Shinta berlari melintasi gerbang sekolah saat sudut matanya menangkap pergerakan Ella berjalan di samping taman dari arah parkiran. Dia langsung memeluk sahabatnya itu sambil tersenyum senang. Sedangkan Ella, dia hanya mendengus.
"Lah, lo baru nyadar ya kalau gue emang ngangenin... hahaha... belum 24 jam kita berpisah, lo udah kayak gini, apalagi kalau sebulan yak?" ucap Ella bangga sambil menepuk punggung Shinta. "Eh, Betewe, lo denger gosip nggak kalau Rangga putus ama Vita?"
"Kak Rangga? Di mana kak Rangga?" tanya Shinta langsung melepaskan pelukan sepihaknya.
"Tuh lagi markirin motor," Ella mengedikkan dagu ke arah parkiran. Dia tertegun melihat sahabatnya yang dulu cuek bebek itu langsung melesat lari meninggalkannya ke arah parkiran. Shinta bahkan menginjak beberapa tanaman hias hingga gepeng saat melintasi taman seenak jidatnya. Jika Pak Joni tau, bisa tamat riwayat nilai biologi Shinta.
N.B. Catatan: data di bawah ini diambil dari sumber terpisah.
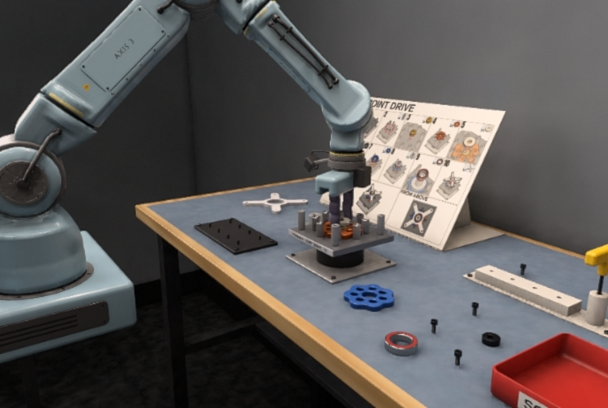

Dan bisa dipastikan anak itu akan menangis meraung-raung meratapi nilainya. "Tuh anak kenapa dah?" gerutu Ella.
"KAK RANGGA!!!" Shinta langsung memeluk punggung Rangga dari belakang saat Rangga membuka helm dan meletakkannya di kaca spion. "KAK RANGGA... KAKAK MASIH HIDUP... HUUU..." Shinta langsung menangis di punggungnya. Ella terbelalak, hingga bola matanya hampir jatuh.
Rangga tertegun.
CKRAK! CKRAK! JETREK! JEPRET!
Bunyi kamera ponsel menyadarkan Rangga. Dia bergegas memakai kembali helm-nya untuk mengamankan mukanya dari para paparazi dan wartawan jadi-jadian di sekelilingnya. Mereka berkerumun sehingga dia menjadi pusatnya di parkiran.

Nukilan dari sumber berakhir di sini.